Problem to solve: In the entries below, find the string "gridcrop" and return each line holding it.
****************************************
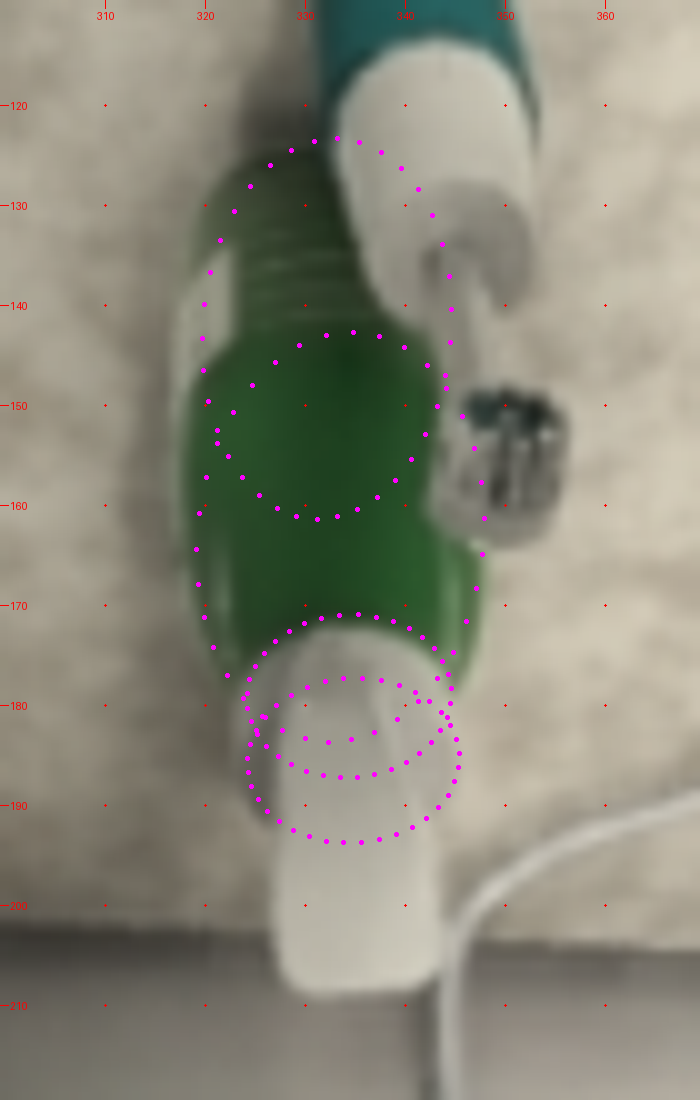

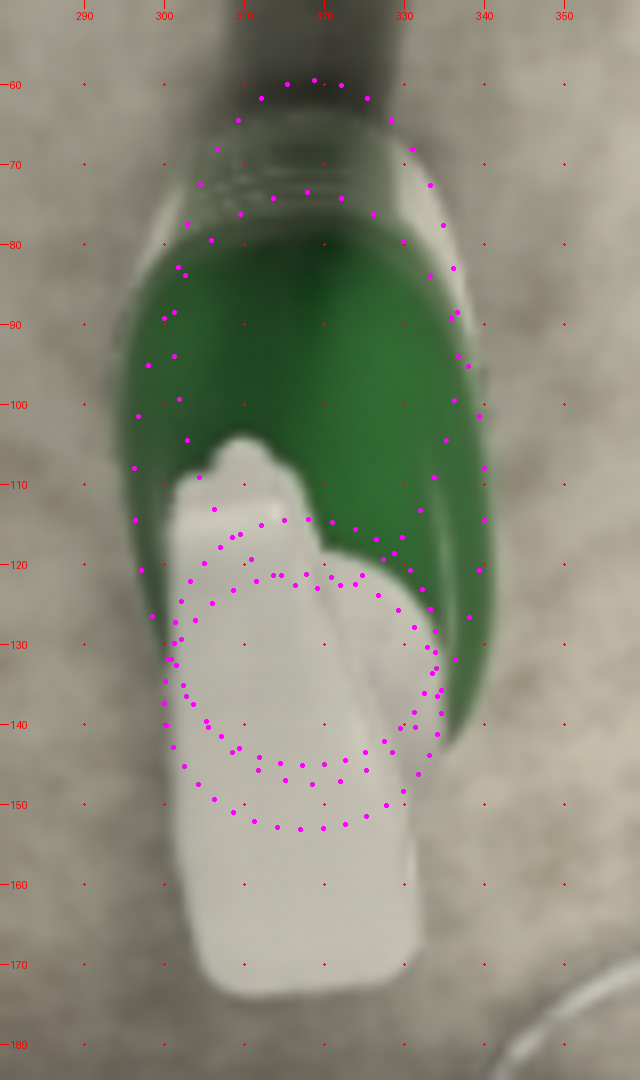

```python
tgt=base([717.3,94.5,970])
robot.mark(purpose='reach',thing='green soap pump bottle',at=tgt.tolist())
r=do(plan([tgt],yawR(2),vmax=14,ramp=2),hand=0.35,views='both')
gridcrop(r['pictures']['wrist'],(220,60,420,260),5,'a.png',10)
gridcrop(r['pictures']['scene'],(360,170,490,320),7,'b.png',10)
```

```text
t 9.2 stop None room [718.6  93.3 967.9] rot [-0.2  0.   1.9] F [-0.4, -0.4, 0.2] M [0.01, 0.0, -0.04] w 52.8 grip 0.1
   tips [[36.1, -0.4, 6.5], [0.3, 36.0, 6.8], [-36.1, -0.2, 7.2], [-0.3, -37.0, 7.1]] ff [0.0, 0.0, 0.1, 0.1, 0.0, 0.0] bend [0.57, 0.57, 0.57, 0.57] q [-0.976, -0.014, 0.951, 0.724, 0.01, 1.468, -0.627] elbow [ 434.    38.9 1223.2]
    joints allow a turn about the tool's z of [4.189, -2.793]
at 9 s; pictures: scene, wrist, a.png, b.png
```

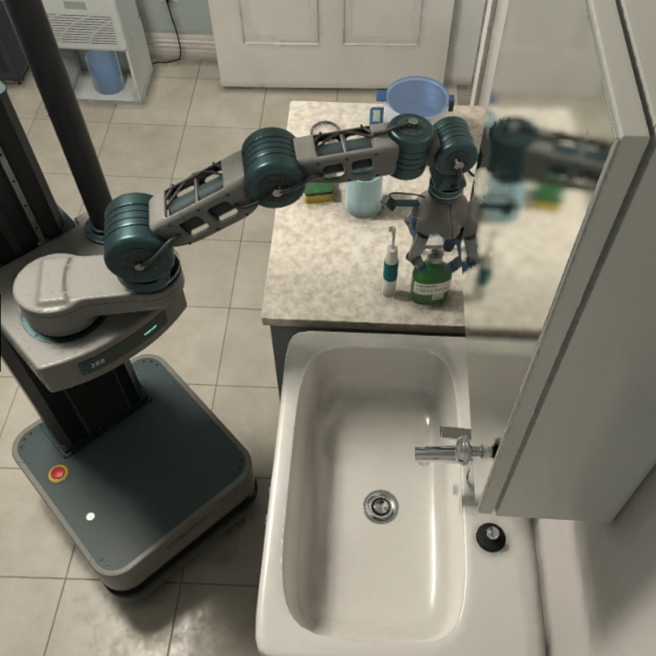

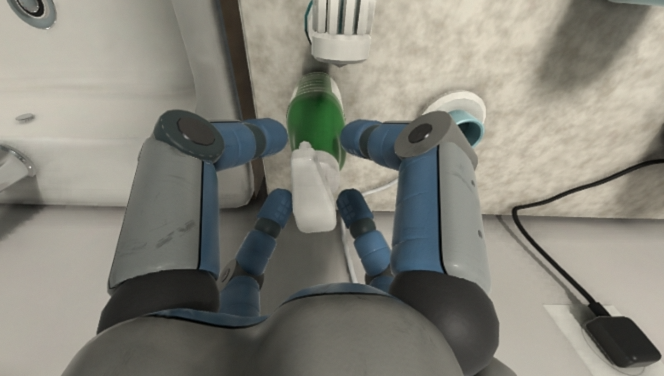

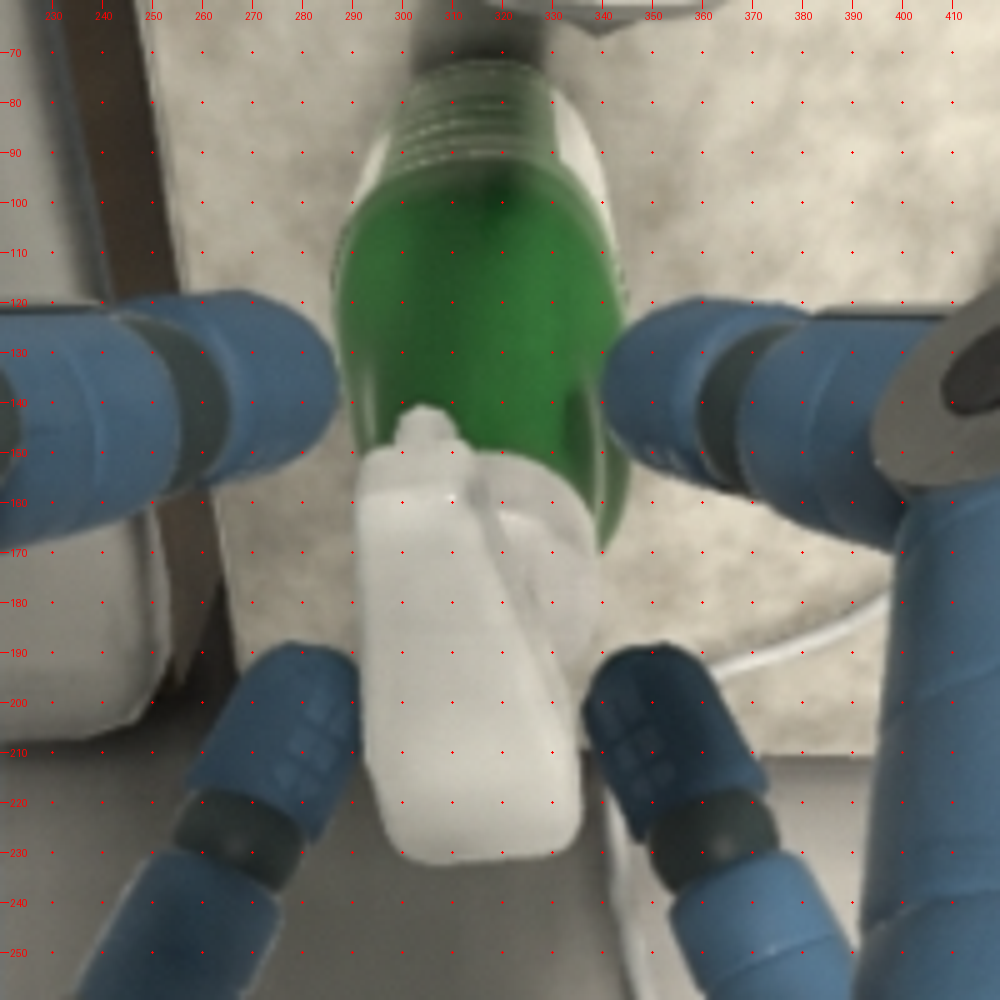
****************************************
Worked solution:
gridcrop(r['pictures']['wrist'],(220,60,420,260),5,'a.png',10)
gridcrop(r['pictures']['scene'],(360,170,490,320),7,'b.png',10)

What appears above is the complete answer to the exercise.